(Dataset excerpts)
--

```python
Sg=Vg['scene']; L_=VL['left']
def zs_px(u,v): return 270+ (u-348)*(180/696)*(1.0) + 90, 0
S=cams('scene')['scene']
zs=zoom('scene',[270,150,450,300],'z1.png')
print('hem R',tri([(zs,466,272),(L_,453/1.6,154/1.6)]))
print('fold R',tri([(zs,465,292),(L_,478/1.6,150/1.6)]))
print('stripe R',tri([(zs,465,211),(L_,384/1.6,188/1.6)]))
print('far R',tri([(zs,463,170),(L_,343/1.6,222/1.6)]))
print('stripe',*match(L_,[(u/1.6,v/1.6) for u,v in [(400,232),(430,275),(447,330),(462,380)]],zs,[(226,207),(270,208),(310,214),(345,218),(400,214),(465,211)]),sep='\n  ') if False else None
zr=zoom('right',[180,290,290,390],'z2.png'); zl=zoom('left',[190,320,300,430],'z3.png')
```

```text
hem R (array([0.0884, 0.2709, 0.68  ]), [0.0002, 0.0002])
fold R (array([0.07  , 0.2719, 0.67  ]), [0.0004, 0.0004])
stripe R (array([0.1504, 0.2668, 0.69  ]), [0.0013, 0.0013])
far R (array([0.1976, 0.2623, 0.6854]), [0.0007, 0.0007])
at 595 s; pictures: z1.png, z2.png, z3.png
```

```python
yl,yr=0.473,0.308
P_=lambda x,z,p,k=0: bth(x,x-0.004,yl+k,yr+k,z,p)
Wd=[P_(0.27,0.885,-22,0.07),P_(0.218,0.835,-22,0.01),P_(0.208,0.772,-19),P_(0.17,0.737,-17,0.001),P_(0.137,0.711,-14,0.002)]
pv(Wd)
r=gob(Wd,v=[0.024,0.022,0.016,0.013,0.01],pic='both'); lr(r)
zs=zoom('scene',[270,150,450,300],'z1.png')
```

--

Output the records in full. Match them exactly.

```python
Sg=Vg['scene']; L_=VL['left']
def zs_px(u,v): return 270+ (u-348)*(180/696)*(1.0) + 90, 0
S=cams('scene')['scene']
zs=zoom('scene',[270,150,450,300],'z1.png')
print('hem R',tri([(zs,466,272),(L_,453/1.6,154/1.6)]))
print('fold R',tri([(zs,465,292),(L_,478/1.6,150/1.6)]))
print('stripe R',tri([(zs,465,211),(L_,384/1.6,188/1.6)]))
print('far R',tri([(zs,463,170),(L_,343/1.6,222/1.6)]))
print('stripe',*match(L_,[(u/1.6,v/1.6) for u,v in [(400,232),(430,275),(447,330),(462,380)]],zs,[(226,207),(270,208),(310,214),(345,218),(400,214),(465,211)]),sep='\n  ') if False else None
zr=zoom('right',[180,290,290,390],'z2.png'); zl=zoom('left',[190,320,300,430],'z3.png')
```

```text
hem R (array([0.0884, 0.2709, 0.68  ]), [0.0002, 0.0002])
fold R (array([0.07  , 0.2719, 0.67  ]), [0.0004, 0.0004])
stripe R (array([0.1504, 0.2668, 0.69  ]), [0.0013, 0.0013])
far R (array([0.1976, 0.2623, 0.6854]), [0.0007, 0.0007])
at 595 s; pictures: z1.png, z2.png, z3.png
```

```python
yl,yr=0.473,0.308
P_=lambda x,z,p,k=0: bth(x,x-0.004,yl+k,yr+k,z,p)
Wd=[P_(0.27,0.885,-22,0.07),P_(0.218,0.835,-22,0.01),P_(0.208,0.772,-19),P_(0.17,0.737,-17,0.001),P_(0.137,0.711,-14,0.002)]
pv(Wd)
r=gob(Wd,v=[0.024,0.022,0.016,0.013,0.01],pic='both'); lr(r)
zs=zoom('scene',[270,150,450,300],'z1.png')
```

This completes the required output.